In the developing countries, more so in slum areas, clean water is so scarce and the little available drinking water quality is so poor that people are helplessly drinking untreated water thus exposing them to getting waterborne diseases. A good example is the contaminated and unsafe drinking water used in the slum areas of Africa where virtually the poor sewage systems contaminate this water. The slum areas do not have any formal sewage flows and water pipes are seen floating on the sewage wastes. With pipe bursts and leakages, the sewage wastes seep into the water pipes and contaminate the drinking water.
Without knowledge or with knowledge and out of negligence, people in the slum area use this water for drinking and other household purposes. It must be understood that life in the slums is a night mere and affording clean water is not perhaps a priority. In the developing countries have the notion that if they cannot get enough food to feed the family why would they be bothered anyway to get clean water? In these countries, more than half of the population lives on less than a dollar per day. In fact, even when exposed to the health and sanitation dangers, people continue to use untreated water.

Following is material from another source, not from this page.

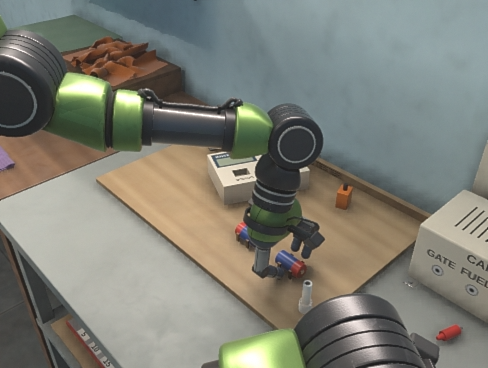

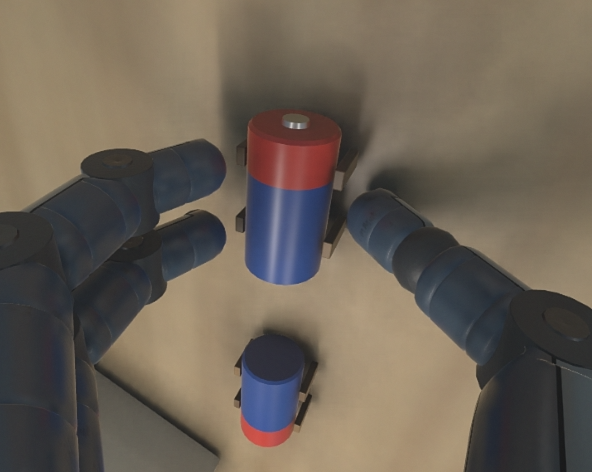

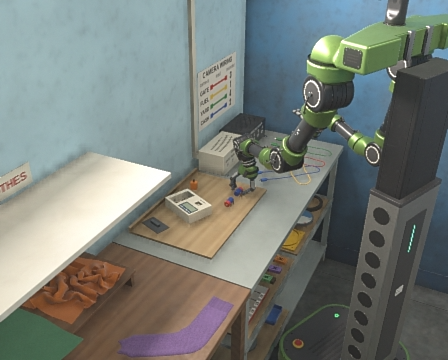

With the help of the SODIS solar water disinfection, people are able to treat their drinking water in the most cost effective way possible. Surely, such innovations are required in the less developed countries since they reduce the cost of getting clean water, cases of water bone diseases and the household as well as national budget on disease treatments. What is needed is to educate the people on the benefits of using clean and safe water and the dangers of consuming untreated water.
The governments and NGOs must be seen moving hastily to provide clean and safe water to the people in the slum areas as well as offer community education on health and sanitation. The people must realize that a health community is a prosperous nation. People cannot work when they are sick due to using unsafe drinking water. The governments spend a lot of money in treating diseases, which could otherwise be avoided and that money channeled into other national development projects. The community must also understand that the money they use when caring for the sick and buying drugs for the ill people can be used for family development.